O absurdo da perenidade destruída pelo acaso.
São dois os níveis de compreensão para este desaparecimento. Um, o econômico e cultural. Outro, o filosófico.
Falar, portanto, sobre o prejuízo que significa o aniquilamento de centenas de obras, para um país que ainda se encontra em tão precária situação cultural, seria o óbvio. Dizer que o ocorrido corresponde ao dano de uma sala histórica destruída em Versalhes, talvez fosse até impróprio. Afirmar que não existem recursos para a substituição ou restituição de um patrimônio artístico desta monta é cair na banalidade de uma evidência.
Do ponto de vista ético, no entanto, importa agora só a compreensão filosófica deste acontecimento lastimoso. É o momento em que fatalmente se questiona a fragilidade, não do homem, mas das suas manifestações. Mesmo as que carregam a aura da imperecibilidade, o sentido de sua representação espiritual maior. As que continuam a gerar reverência tanto entre o público comum quanto entre a vanguarda que justamente contesta estas qualidades. Da mesma forma como há a serena aceitação da transitoriedade da vida humana, é extremamente difícil duvidar da perenidade da obra de arte como objeto e como idéia representada. No seu sentido tradicional ou contemporâneo, ela ainda parece representar a perpetuação do homem. Queira o artista ou não, existe a noção de que a obra o ultrapassa no tempo e no espaço.(...)

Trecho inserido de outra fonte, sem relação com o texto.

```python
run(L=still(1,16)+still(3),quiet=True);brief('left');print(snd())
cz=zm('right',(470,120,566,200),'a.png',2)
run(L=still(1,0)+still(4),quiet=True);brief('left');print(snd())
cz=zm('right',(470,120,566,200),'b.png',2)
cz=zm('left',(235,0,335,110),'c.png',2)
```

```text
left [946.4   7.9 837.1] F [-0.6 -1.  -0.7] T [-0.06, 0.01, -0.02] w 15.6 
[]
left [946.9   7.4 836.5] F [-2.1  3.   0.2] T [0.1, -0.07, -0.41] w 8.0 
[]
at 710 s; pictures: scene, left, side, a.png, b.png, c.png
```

A conhecida escultura do suíço Jean Tinguely, que se autodestruiu em alguns minutos, talvez tenha sido a primeira de todas as manifestações desmaterializadas da arte. Pois, além de colocar em questão as características convencionais da arte tradicional, apresenta a obra verdadeiramente indestrutível, porque na própria destruição está a idéia da sua perenidade.
Não obstante, como explicar o sentimento de dor que nos invade ao saber da destruição real dos valores por nós tão contestados? As idéias acabam por permanecer soterradas sob o metafísico e irreparável sentimento de perda, que não é mais do que um profundo e irracional sentimento de amor. O mesmo que gera o próprio ato da criação.

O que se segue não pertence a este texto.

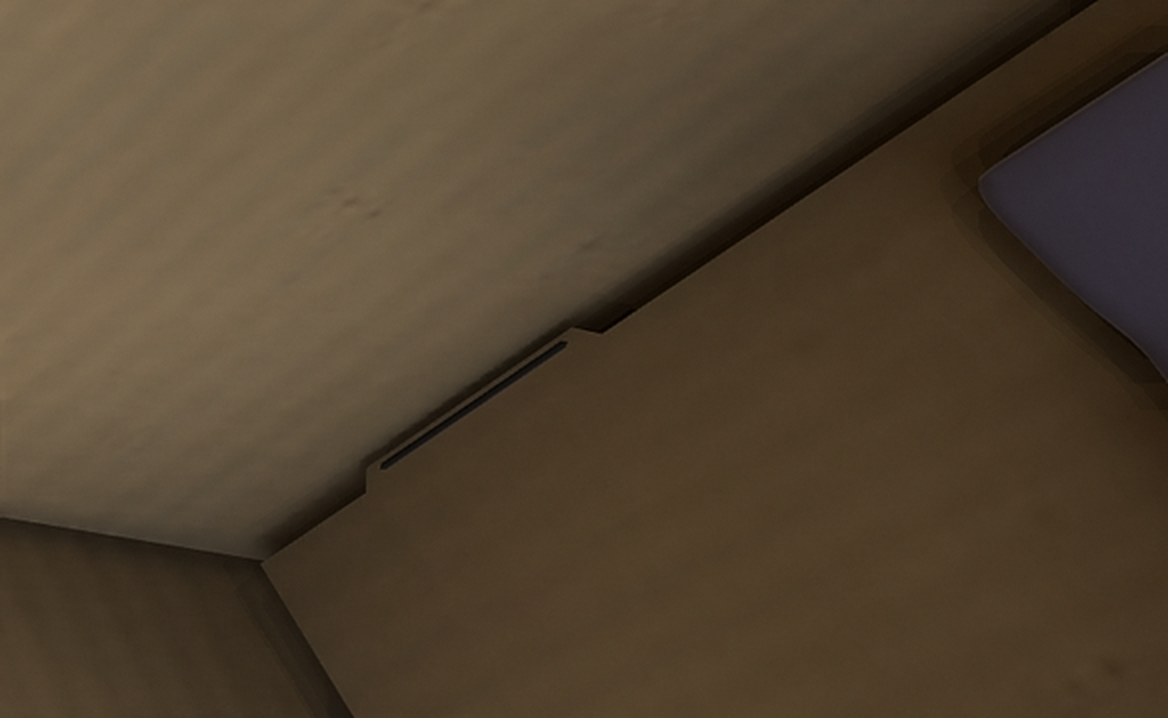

Trechos do artigo escrito na manhã de domingo, dia 9 de julho de 1978, na própria redação do jornal O Estado de S. Paulo, enquanto que lágrimas rolavam pelo meu rosto. Eu estava sob o choque da notícia do incêndio no Museu de Arte Moderna (MAM) do Rio de Janeiro, desastre sem precedentes na história das grandes coleções de artes plásticas onde desapareceram duas telas de Picasso, duas de Miró e centenas de obras de artistas brasileiros colecionadas ao longo de 20 anos. De mil obras, restaram 50, e dos dois andares atingidos, cinzas. O sinistro do MAM atingiu dimensões jamais registradas. Além do acervo do museu, queimou-se toda a mostra Arte Agora II onde estavam expostos 205 quadros de pintores latino-americanos, entre eles toda a fase construtivista do uruguaio Joaquín Torres-Garcia, um período de quase duas décadas de criação.